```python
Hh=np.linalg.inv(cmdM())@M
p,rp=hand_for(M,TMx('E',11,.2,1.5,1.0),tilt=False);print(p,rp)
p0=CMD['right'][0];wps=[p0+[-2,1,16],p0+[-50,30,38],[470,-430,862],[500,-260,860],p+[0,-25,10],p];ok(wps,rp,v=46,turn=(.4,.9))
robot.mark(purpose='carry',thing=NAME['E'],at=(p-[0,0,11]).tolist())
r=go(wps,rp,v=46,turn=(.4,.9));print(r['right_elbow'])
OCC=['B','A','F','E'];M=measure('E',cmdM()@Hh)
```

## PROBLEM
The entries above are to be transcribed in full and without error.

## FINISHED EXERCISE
```python
Hh=np.linalg.inv(cmdM())@M
p,rp=hand_for(M,TMx('E',11,.2,1.5,1.0),tilt=False);print(p,rp)
p0=CMD['right'][0];wps=[p0+[-2,1,16],p0+[-50,30,38],[470,-430,862],[500,-260,860],p+[0,-25,10],p];ok(wps,rp,v=46,turn=(.4,.9))
robot.mark(purpose='carry',thing=NAME['E'],at=(p-[0,0,11]).tolist())
r=go(wps,rp,v=46,turn=(.4,.9));print(r['right_elbow'])
OCC=['B','A','F','E'];M=measure('E',cmdM()@Hh)
```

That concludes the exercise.